ESA’s Biomass Satellite Slated for April 29 Launch
Arianespace will Boost the Spacecraft into Orbit with Vega C Rocket
The ESA Earth Explorer Biomass satellite is slated for launch from Europe’s Spaceport in French Guiana on April 29. The mission called “VV26”, will place its passenger on board an Arianespace Vega C launcher, into Sun-Synchronous Orbit at an altitude of around 414 miles. Spacecraft separation will occur 57 minutes after lift-off.
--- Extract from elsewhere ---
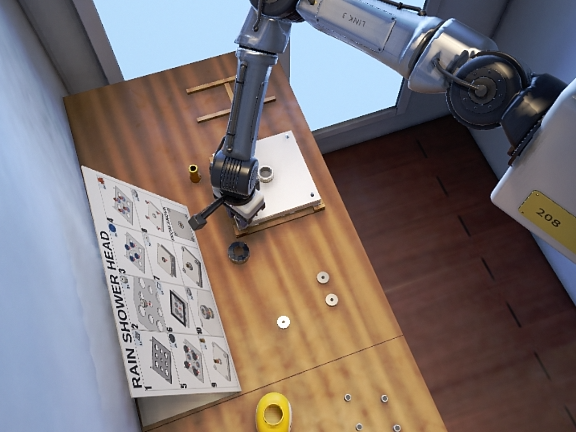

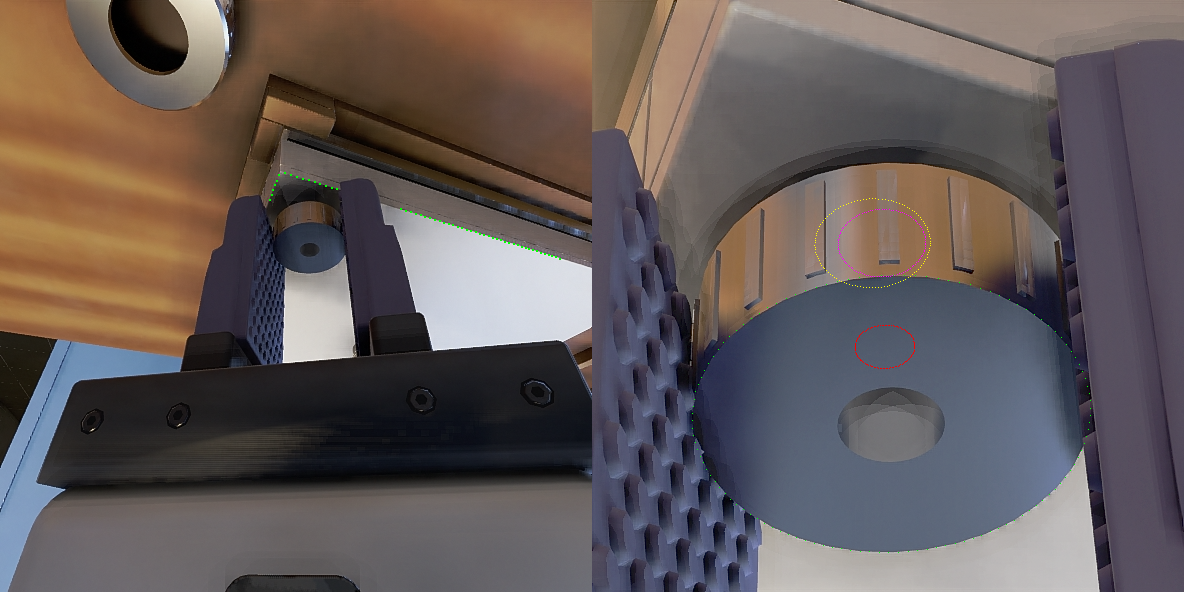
ESA’s Earth Explorers satellites are recognized as being among the world’s leading research missions, delivering groundbreaking scientific insights about Earth’s complex systems. Forests, the ‘Earth’s green lungs’, absorb around 8 billion metric tons of carbon dioxide from the atmosphere each year. Deforestation and degradation, particularly in tropical regions, are causing carbon stored in forests to be released back into the atmosphere. Quantifying the global carbon cycle is essential to understanding the subsequent implications for our climate.
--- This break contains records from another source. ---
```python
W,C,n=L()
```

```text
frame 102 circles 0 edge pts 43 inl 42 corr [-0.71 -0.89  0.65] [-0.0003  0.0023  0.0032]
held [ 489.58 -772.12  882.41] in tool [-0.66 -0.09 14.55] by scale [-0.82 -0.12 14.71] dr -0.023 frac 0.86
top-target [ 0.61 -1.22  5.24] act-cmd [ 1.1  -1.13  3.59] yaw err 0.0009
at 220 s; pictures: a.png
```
The Biomass satellite carries the first P-band synthetic aperture radar to observe Earth from space. Thanks to its long wavelength, around 70 cm, the radar signal can penetrate all the way through the forest canopy. This allows it to collect information on the height and structure of different forest types and measure the amount of carbon stored in the world’s forests and how it changes over time. In addition, the Biomass mission will map subsurface geology in deserts, the ice structure of ice sheets and the topography of forest floors.
Biomass, manufactured by Airbus Defense and Space, will spend at least five years making detailed observations and witnessing at least eight growth cycles in the world’s forests. Observations from this new mission will also lead to better insight into the rates of habitat loss and, as a result, the effect this may have on biodiversity in the forest environment.